Even with four satellites, GPS can run into trouble if the satellite geometry is unfavorable.

Two-solution principle

Normally, solving the GPS equations with four satellites gives two possible receiver positions:
– One realistic solution on or near Earth’s surface
– One “mirror” solution far out in space, which is discarded

Critical case: coplanar satellites

If the four satellites happen to lie (almost) in a single plane with respect to the Earth, these two solutions collapse into one.
This means the system of equations becomes degenerate, and you lose accuracy (or even uniqueness).

Mathematically, this can be checked by examining the unit direction vectors of the satellites:

\[
\hat{s}_i = \frac{s_i}{\| s_i \|}, \quad i = 1,2,3,4
\]

If these four unit vectors all lie in one plane, they lie on a circle on the unit sphere.
This condition can be expressed using a scalar triple product:

\[
(\hat{s}_1 – \hat{s}_4) \cdot \big( (\hat{s}_2 – \hat{s}_4) \times (\hat{s}_3 – \hat{s}_4) \big) = 0
\]

If this determinant is zero, the four vectors are coplanar → critical geometry.
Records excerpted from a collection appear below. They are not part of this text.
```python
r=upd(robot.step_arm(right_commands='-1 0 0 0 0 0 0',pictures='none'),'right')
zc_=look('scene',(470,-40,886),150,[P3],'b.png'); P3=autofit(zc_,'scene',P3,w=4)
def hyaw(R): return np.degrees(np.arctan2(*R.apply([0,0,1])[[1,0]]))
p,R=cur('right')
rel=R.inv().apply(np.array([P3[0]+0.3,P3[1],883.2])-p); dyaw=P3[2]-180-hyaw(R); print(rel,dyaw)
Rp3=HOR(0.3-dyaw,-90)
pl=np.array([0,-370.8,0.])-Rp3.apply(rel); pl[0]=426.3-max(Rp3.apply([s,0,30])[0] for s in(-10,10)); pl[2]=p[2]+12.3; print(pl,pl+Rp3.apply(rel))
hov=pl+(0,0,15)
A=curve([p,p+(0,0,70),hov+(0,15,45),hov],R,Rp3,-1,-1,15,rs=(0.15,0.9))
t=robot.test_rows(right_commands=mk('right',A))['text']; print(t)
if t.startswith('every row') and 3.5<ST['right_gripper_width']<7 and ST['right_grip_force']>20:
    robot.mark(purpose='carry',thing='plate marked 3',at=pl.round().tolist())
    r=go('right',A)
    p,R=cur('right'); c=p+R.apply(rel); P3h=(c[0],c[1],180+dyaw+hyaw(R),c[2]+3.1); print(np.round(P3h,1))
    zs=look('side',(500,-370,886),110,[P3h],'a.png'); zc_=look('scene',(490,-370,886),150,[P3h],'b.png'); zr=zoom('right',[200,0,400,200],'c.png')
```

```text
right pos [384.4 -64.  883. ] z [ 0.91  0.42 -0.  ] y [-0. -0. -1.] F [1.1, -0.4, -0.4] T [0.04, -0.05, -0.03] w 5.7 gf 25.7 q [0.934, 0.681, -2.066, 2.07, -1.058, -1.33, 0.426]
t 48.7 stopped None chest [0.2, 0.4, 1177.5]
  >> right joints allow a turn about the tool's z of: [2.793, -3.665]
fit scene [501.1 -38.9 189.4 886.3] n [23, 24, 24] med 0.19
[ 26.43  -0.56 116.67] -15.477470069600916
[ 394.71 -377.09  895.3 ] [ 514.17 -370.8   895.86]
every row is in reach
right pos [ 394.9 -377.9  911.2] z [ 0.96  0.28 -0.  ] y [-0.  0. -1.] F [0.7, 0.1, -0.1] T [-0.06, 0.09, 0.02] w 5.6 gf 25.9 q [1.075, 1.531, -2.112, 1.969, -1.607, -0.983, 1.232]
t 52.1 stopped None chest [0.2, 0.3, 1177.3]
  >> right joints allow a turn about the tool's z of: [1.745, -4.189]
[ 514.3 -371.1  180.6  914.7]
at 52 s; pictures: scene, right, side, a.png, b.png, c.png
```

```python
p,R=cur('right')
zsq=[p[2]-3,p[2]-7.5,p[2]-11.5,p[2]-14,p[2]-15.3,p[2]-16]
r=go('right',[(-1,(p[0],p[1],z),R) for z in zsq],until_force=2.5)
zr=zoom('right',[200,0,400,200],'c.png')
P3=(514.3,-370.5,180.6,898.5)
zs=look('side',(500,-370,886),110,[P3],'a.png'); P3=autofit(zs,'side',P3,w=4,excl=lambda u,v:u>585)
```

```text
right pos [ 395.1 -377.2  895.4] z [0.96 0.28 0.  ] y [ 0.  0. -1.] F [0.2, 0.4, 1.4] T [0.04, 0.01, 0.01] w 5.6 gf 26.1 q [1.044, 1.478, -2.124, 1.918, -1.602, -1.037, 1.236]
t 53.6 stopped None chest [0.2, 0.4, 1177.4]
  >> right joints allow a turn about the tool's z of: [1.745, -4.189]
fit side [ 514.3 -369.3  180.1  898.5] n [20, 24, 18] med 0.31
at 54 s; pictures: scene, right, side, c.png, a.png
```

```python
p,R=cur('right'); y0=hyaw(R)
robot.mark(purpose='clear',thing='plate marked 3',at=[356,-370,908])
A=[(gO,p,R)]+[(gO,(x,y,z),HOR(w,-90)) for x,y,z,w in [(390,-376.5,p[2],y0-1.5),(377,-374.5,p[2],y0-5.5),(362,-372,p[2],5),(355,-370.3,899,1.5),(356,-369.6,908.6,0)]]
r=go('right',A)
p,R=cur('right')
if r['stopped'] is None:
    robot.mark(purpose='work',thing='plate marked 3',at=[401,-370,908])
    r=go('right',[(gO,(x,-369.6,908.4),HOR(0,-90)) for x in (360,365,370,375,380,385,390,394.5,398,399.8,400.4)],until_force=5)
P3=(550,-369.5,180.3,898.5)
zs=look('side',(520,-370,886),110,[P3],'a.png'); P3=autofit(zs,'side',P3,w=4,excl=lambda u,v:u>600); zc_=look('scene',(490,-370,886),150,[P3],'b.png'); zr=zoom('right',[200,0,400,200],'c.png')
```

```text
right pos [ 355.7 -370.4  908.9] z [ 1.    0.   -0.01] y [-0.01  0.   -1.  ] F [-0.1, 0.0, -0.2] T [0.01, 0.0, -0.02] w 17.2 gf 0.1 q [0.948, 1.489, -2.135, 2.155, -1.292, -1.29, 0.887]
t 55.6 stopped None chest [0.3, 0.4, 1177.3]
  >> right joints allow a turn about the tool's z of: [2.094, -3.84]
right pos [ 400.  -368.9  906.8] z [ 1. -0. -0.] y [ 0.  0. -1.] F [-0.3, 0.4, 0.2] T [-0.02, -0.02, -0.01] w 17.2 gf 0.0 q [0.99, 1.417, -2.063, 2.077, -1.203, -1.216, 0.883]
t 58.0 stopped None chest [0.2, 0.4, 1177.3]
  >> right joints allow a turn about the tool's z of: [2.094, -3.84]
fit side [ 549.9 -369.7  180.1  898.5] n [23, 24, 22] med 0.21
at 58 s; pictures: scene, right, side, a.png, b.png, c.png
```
Geometric Dilution of Precision (GDOP)

Even when not exactly coplanar, if satellites are clustered together in the sky, small timing errors can amplify into large position errors.
This effect is called Geometric Dilution of Precision (GDOP):
– Good geometry = satellites spread widely across the sky → low GDOP, high accuracy
– Bad geometry = satellites clustered or nearly coplanar → high GDOP, poor accuracy

Analysis of DOP and its Preciseness in GNSS Position Estimation – Scientific Figure on ResearchGate. Available from: https://www.researchgate.net/figure/Area-of-uncertainty-due-to-good-and-poor-satellite-geometry_fig2_307910819

✅ In practice, GPS receivers use more than 4 satellites whenever possible and choose the subset with the best geometry to minimize GDOP.